Беатриче: – Но мой английский далек от совершенства. Ты же знаешь историю не хуже меня, Кэт. Почему бы тебе ее не изложить? В конце концов, ты же писательница. И у тебя получилось бы рассказать обо мне с большей живостью. Мне самой так не суметь.
Кэтрин: – А придется. У меня поджимают сроки «Астарты и золотого идола», и ни на что другое я не хочу отвлекаться, пока не закончу. По крайней мере напиши черновик. Все у тебя в порядке с английским, и в любом случае я за тобой вычитаю готовый текст. Ну же, садись за работу, а я попрошу миссис Пул заварить твоего любимого чая из водорослей, того, который особенно воняет.
Беатриче: – Это превосходный напиток, знаешь ли. Очень освежающий.
Диана: – Я как-то его попробовала глоток. И тут же выплюнула все на пол. На вкус эта дрянь как теплая моча.
Кэтрин: – Ты говоришь со знанием дела! Давай, Беатриче, вот тебе ручка. Будь хорошим ядовитым цветочком, садись и принимайся за работу, а я потом за тобой все перечитаю.

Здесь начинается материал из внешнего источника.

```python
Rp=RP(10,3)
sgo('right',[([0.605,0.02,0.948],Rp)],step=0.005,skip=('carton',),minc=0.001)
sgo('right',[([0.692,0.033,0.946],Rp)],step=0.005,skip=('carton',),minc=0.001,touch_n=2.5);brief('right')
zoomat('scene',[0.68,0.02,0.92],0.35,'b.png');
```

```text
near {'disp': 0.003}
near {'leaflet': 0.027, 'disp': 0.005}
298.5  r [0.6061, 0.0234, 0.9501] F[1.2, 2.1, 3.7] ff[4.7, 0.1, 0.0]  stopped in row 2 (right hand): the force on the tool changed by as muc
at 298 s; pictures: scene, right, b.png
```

– Я никогда не знала своей матери, – начала Беатриче. – Она происходила из бедной крестьянской семьи, с маленькой фермы в холмах в окрестностях Падуи, и была намного младше моего отца. Думаю, он выбрал ее себе в жены именно за молодость и красоту – его главной целью было произвести на свет дочь, то есть меня. От сына ему было бы куда меньше пользы. Конечно, он мог бы вырастить из сына своего преемника, ученика, который продолжил бы его научные изыскания. Но дочь могла стать для него одновременно ученицей и подопытным материалом для экспериментов.

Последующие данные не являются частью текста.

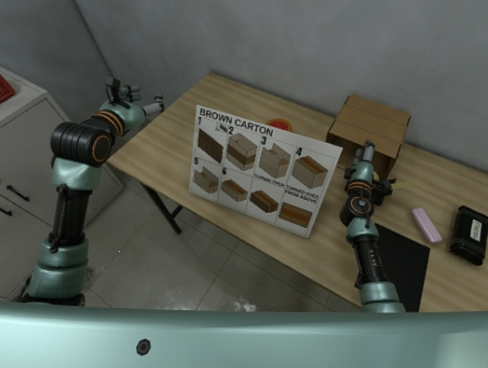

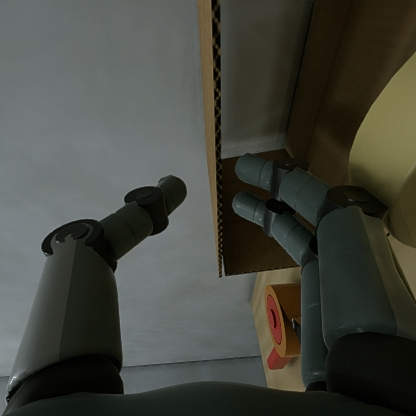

Отец мой был доктором, величайшим врачом в Падуе, а может быть, и во всей Италии. Со всех концов страны прибывали пациенты, желавшие лечиться у знаменитого доктора Раппаччини.
В доме своего отца моя матушка научилась ухаживать за садом. Она занималась и садом своего супруга, и я часто размышляла, уж не ослабил ли ее постоянный контакт с ядовитыми растениями его фармакопеи, которые он разводил для изготовления лекарств. Он часто говорил мне, что яд создает дозировка и что яд в человеческом теле может быть исцелен только действием яда из внешнего мира. Например, яд наперстянки смертелен для здорового человека, а больного сердечной болезнью исцеляет. Матушка ухаживала за его садом ядовитых растений, а я тем временем росла у нее во чреве, впитывая их испарения. Я думаю, что они начали свое действие на меня еще на внутриутробной стадии. В то время как матушку они ослабляли, я настолько адаптировалась к их эссенциям, что становилась только здоровее и крепче. В день, когда я родилась, она умерла, отдав мне жизнь. Ее здоровье уже было подточено ядами, а роды окончательно измучили ее и привели к смерти. Она была дочерью простого крестьянина, а я… а я была чудовищем. Я считаю себя причиной ее смерти.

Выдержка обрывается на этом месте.